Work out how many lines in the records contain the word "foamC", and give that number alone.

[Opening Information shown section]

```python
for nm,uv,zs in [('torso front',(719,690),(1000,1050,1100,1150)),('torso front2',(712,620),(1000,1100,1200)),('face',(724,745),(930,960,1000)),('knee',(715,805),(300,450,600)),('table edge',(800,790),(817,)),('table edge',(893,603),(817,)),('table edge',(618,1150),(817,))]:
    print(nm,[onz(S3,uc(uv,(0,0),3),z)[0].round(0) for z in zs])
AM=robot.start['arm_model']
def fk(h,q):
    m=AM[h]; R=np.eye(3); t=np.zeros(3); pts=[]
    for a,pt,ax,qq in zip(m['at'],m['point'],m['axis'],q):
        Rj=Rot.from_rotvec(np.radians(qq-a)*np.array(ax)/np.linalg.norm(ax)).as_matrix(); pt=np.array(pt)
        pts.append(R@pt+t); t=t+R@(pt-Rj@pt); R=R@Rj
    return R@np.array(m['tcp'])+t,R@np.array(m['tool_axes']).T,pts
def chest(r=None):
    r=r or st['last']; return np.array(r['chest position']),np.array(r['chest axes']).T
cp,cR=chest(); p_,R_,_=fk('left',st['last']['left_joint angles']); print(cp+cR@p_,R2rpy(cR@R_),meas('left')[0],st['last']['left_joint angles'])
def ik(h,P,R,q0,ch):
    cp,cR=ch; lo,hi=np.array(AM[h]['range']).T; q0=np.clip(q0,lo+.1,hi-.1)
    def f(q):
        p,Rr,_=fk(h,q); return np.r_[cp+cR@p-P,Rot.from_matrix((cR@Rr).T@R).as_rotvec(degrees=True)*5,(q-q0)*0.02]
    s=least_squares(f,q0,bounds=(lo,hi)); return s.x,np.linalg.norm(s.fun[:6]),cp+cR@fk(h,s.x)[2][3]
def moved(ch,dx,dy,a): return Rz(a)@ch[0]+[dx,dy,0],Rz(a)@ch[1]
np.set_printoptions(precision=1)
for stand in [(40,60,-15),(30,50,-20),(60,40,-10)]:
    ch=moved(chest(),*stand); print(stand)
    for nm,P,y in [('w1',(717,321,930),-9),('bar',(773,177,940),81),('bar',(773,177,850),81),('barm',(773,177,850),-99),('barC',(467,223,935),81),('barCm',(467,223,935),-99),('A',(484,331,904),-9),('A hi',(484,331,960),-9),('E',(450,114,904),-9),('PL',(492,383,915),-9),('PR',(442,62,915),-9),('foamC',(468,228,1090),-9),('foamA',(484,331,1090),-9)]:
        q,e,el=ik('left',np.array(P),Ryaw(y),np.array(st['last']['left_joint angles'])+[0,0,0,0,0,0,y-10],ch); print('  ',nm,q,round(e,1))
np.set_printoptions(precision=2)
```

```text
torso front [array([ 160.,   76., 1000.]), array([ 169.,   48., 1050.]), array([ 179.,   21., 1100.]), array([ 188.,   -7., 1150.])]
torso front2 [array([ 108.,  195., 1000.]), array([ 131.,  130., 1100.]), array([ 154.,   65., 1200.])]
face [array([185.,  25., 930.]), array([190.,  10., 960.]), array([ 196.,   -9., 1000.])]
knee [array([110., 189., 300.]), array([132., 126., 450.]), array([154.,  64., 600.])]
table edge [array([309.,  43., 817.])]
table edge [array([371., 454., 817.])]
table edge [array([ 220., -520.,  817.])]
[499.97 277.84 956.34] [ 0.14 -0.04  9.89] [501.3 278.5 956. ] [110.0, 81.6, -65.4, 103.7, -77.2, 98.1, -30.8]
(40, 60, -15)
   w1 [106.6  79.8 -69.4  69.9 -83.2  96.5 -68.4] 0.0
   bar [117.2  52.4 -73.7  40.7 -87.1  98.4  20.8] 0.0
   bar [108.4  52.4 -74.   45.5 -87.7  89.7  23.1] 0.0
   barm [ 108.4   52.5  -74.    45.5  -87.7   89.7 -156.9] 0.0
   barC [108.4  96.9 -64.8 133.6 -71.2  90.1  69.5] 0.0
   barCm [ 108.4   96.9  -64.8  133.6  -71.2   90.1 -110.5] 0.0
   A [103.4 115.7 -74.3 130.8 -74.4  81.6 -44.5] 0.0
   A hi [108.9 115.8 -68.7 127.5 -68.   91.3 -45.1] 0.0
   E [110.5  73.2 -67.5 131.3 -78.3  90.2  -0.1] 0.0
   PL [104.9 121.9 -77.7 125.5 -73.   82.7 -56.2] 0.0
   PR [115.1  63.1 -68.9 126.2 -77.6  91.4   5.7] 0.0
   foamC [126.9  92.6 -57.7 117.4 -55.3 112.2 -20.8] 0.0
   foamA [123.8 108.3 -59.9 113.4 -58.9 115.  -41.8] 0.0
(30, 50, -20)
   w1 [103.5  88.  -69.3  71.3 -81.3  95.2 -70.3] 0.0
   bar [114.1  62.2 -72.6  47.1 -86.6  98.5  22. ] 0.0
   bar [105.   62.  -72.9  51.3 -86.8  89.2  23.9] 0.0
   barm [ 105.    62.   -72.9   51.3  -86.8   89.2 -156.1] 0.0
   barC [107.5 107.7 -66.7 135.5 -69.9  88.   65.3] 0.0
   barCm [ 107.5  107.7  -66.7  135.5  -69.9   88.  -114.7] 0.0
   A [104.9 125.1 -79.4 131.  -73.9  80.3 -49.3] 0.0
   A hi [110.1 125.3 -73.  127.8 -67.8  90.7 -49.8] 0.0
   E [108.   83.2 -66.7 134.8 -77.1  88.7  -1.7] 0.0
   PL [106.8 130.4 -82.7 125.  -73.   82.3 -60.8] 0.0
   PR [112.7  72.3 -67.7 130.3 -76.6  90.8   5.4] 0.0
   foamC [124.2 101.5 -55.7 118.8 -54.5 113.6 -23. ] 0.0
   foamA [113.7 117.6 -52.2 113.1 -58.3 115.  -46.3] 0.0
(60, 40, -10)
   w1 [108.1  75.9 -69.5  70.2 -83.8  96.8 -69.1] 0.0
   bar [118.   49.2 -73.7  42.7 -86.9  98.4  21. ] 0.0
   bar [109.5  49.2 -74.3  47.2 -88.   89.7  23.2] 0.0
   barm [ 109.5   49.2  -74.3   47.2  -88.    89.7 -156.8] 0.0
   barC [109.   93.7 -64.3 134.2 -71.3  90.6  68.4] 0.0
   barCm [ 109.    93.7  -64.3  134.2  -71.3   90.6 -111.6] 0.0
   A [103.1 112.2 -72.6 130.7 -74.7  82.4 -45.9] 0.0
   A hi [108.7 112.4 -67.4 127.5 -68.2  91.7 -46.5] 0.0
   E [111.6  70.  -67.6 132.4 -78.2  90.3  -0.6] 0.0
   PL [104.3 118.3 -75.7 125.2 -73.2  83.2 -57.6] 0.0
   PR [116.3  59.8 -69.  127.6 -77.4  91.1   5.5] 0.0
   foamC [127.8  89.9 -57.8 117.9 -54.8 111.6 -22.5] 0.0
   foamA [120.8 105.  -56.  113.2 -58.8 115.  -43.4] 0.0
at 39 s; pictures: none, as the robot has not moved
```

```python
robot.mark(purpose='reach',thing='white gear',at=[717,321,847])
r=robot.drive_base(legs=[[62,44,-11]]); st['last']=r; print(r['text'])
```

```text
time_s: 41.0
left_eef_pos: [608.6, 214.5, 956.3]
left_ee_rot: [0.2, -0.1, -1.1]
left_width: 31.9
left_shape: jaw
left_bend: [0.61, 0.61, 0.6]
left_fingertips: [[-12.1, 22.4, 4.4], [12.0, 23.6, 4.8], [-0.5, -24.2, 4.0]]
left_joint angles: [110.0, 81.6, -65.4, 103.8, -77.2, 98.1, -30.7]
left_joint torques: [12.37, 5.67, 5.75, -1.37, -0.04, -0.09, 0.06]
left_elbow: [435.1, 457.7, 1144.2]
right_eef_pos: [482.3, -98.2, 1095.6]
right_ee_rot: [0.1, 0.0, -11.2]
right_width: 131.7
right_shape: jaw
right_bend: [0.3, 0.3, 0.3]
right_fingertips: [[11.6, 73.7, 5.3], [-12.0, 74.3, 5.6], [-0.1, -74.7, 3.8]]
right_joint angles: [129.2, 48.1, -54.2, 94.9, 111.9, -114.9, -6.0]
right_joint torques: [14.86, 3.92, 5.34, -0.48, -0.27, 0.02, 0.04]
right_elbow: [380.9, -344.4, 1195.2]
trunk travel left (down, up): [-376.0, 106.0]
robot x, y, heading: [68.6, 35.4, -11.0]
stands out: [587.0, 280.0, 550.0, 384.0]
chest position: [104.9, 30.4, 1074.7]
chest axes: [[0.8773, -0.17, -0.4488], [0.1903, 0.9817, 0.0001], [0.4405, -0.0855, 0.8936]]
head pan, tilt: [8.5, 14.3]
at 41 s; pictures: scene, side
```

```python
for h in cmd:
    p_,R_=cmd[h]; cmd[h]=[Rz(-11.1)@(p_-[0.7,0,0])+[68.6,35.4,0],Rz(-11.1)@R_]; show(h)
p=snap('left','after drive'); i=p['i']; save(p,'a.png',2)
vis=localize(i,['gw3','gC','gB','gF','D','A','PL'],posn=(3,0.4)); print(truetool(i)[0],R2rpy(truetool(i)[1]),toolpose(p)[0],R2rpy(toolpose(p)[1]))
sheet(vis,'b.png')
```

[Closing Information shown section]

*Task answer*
4